近年、面会交流に関して、家庭裁判所は、原則実施論を採用していると言われてきました。しかし、行きすぎた面会交流の強要が、子どもの心を壊してきたことも事実です。そのことに警鐘を鳴らし、行きすぎた原則実施論に歯止めをかける契機となった判例をご紹介します。名古屋高裁平成29年3月17日決定(家庭の法と裁判№23)。以下、長くなりますが、家裁における面会交流の実務がよく表れていますので、是非とも、お読みいただきたい判例です。(注:監護権者である母をA、非監護権者である父をB、未成年者をCと表記します。)
①A(申立人)は、平成17年、B(相手方)と婚姻し、平成18年に未成年者Cが生まれたが、平成19年にCの親権者をAと定めて離婚した。
②平成19年、Bが面会交流調停を申し立て、試行面会が4回実施されたが上手くいかず、申立は却下され、抗告棄却により確定した。
③平成21年、Bが面会交流調停を申し立て、試行面会が3回実施されたが上手くいかず、申立は却下され、抗告棄却により確定した。
④平成24年、Bが面会交流調停を申し立てたが、「なさず」で終了した。
⑤平成25年、Bが面会交流調停を申し立て、試行面会が4回実施されたが、CはBとの面会に消極的な態度を崩さず、最後は出頭しなかった。調停は、審判に移行した。審判では、「Cの拒絶意思は強固であり、Bとの面会交流はCにとって心理的に負担になっているが、その程度は面会交流を制限するまでには至らず、満8歳に達するCのストレス耐性や適応力をもって十分克服できる」という理由で、年3回の面会交流を認める審判がされ、抗告棄却により確定した。
⑥前記審判にもかかわらず面会交流が実施されなかったため、Bは履行勧告を経て、平成27年に間接強制の決定(1回の不履行につき12万円)、その後、平成28年にかけて、間接強制金は24万円から50万円まで増額変更され、Aは、親族から借り入れるなどして172万円を支払い、Aの経済生活は逼迫した。
⑦平成27年、Bは、Aの代理人弁護士Dが不当に面会交流を妨げているとしてDを懲戒請求した。
⑧平成27年、Aは、前件審判の定める面会交流を新たな協議が成立するまでの間禁止することを求める審判と、審判前の保全処分を申し立てた。
上記事案について、原審となる名古屋家庭裁判所一宮支部は、「Cの面会を拒否する感情は強固であるものと認められる」とした上で、「Bが、Aに対して批判的な主張をしたり、間接強制手続(攻撃的側面を有すること自体は否定できない)を取っているのも、それがCとの父子関係の改善につながると考えているからであって、Aに対する攻撃自体が目的であるとは認め難い」としてBの攻撃性を不問とし、「AがCに対して面会に前向きな発言をしていたとしても、Cは本心からのものと受け取ることができていないことがうかがえる」としてAの働きかけが不十分だとした。

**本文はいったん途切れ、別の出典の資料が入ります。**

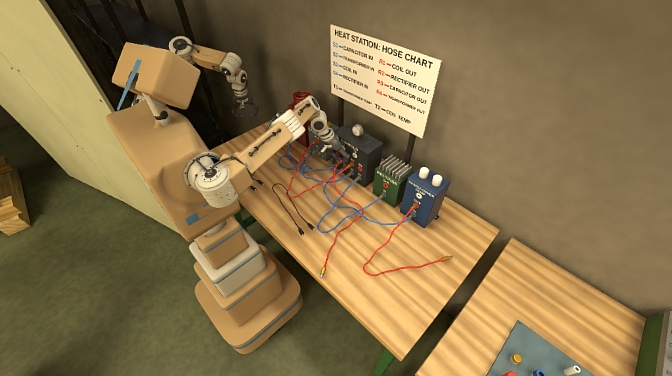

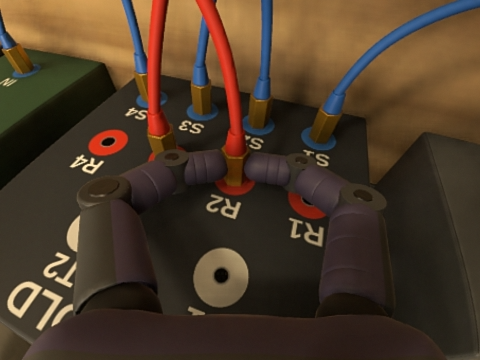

そして、臨床心理学を研究分野とし調査官経験を有する大学教授Eによる意見書(本件面会が子の福祉に叶わないとする内容)、それを踏まえた医師Fによる診断書(Cがじんましんなど身体によるストレス反応を起こしており、同じ事を繰り返すべきではないという内容)がAから提出されていたが、裁判所はこれを重視することはなかった。
家裁の認定は以下のとおりである。
「試行面会や調査面接の前後には、Cに体調不良やおねしょなど普段とは違う様子がみられ」、「調査面接において話題が面会交流から日常生活に移った途端Cが途端に饒舌になりその表情も格段に明るくなる」、「調査官面接において面会交流を話題にすることを避け、年齢(9歳)や学校調査から認められるCの発達状況にそぐわない退行した態度(「うんち」と繰り返したり、はいはいしたり、床に寝転がったりするなどの幼児的な態度が認定されている)を示したことに照らせば、CにとってBとの面会交流が心理的な負担になっているものと認められる」、
・・・しかし、「Cが学校生活において精神的不安定や身体症状を生じたことは確認されていないことに照らせば」、「Cが面会について感じる心理的な負担はなお、Cのストレス耐性能力ないし環境適応能力によって十分克服可能な程度にとどまる」として、BとCが、年3回の直接交流をすることを命じたのでした。
皆様、どうお感じになられましたか?
平成24年の細矢論文(家裁月報64巻7号)以降、 この国の司法は、面会交流宗教に取り憑かれたのだと依頼者に説明してきました。